In many cases, supplying three years’ of prior tax returns may be sufficient to the buyer to review.
The key to the highest sales price and the quickest sale, is to always have more financial information than less.
While your Accountant and Lawyer, no doubt, hold invaluable knowledge about your business, you may also need to bring in other experts to assist you with the actual sale of your company, by guiding you through the process. Established Business Opportunities can help you sell your company, and they may work with other transactional Lawyers and Accountants to ensure that every detail is in place for the successful sale of your business. Although it may seem that doing so might sound like an unnecessary expense, hiring professionals to handle the sale of your business can maximize the sales process and price by minimizing the chance of errors, cut down the annoyance and unexpected financial troubles after the sale is complete.
Even though “Confidentiality Agreements: often govern Business Sales, telling your Employees at the right time is a key factor in maintaining financial stability, morale, and their “buy-in” of the sale. Tell other partners, family members, and important stakeholders, including internal leadership and essential employees (when permitted by your agreement with the buyer). It is a good idea to also require NDAs before disclosing details.
Always be transparent about the sale and how it will impact everyone.
Inform all important customers and vendors, when appropriate, so they can understand and the transaction and what to expect moving forward. In doing so, put an emphasis on the success of the business and the minimal disruption that will occur when the new owner takes over.
Once everything internally is straightened out, it is time to market your business. There are several avenues you can seek to find them, but the best is utilizing the services of Established Business Opportunities. The method and the professionals you choose will depend on your industry, your location, as well as the size of your organization. Established Business Opportunities can best help you gauge the best way to market and how similar-sized businesses and structures were sold successfully, and how the buyers were identified.
After the right buyer is found and a sales price has been determined, work with Established Business Opportunities and with a lawyer to create a sales agreement that sets forth all the terms of the sale and ultimately transfers ownership of your business to the Buyer. This process will go back and forth many times, and will include many specific documents that will need to be carefully created and fully executed.

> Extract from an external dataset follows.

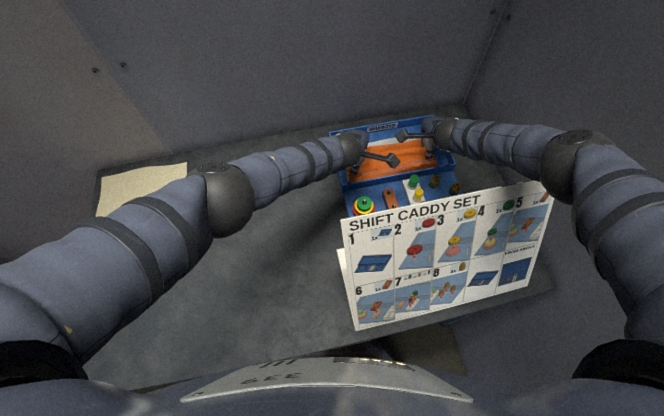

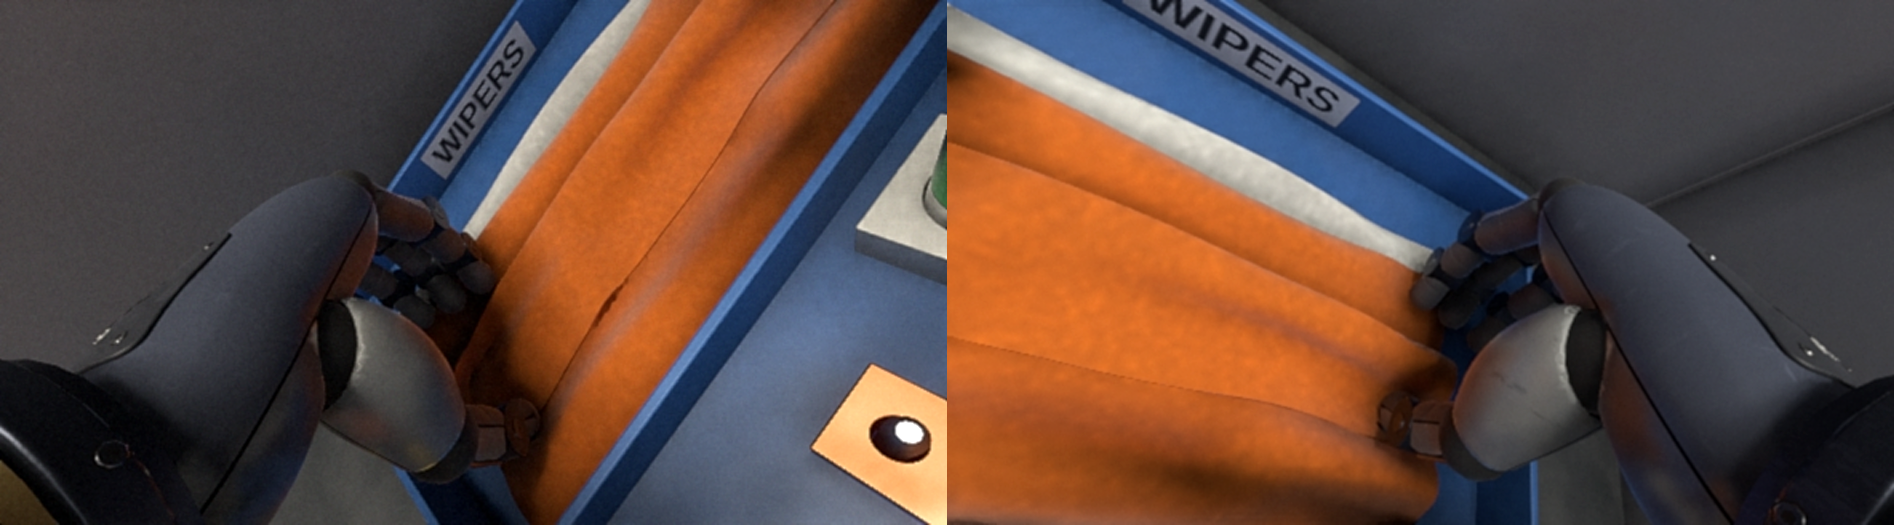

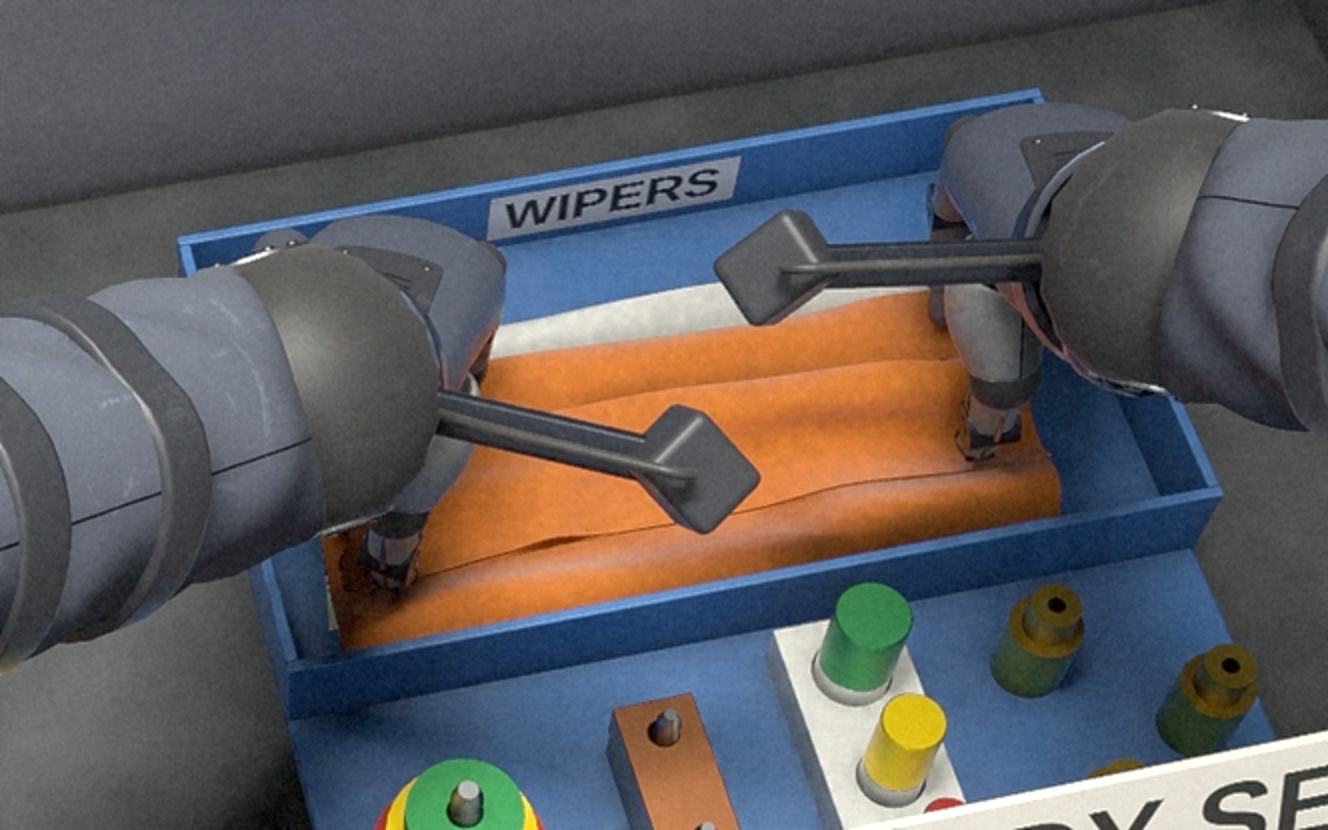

Establish a Transition Strategy: A well-thought-out and structured transition plan ensures that the new owner will seamlessly take over by outlining business responsibilities, goals, and timelines. You should create a detailed 100-day plan that covers, at a minimum, employee retention, customer communication, and operational integrity.
Reassure employees and customers: Sudden changes can create uncertainty. Keeping lines of communication open and providing clear, well-laid-out expectations can help assure the maintenance of stability. Introducing the new owner and addressing employee, vendor, and customer concerns early really helps ease the transition.
Ensure knowledge is transferred: The new owner should have unlimited access to necessary business insights, operational procedures, and vendor relationships. Offering support (training sessions, and/or advisory periods) throughout the documentation period will help them transition smoothly.
Hand Over Legal and Financial Responsibilities: Enlist legal and financial advisors to help finalize contracts, settle outstanding debts, and transfer necessary licenses. This will help ensure that the new owner takes over the business in good economic and legal standing, thus preventing disputes and/or litigation down the road.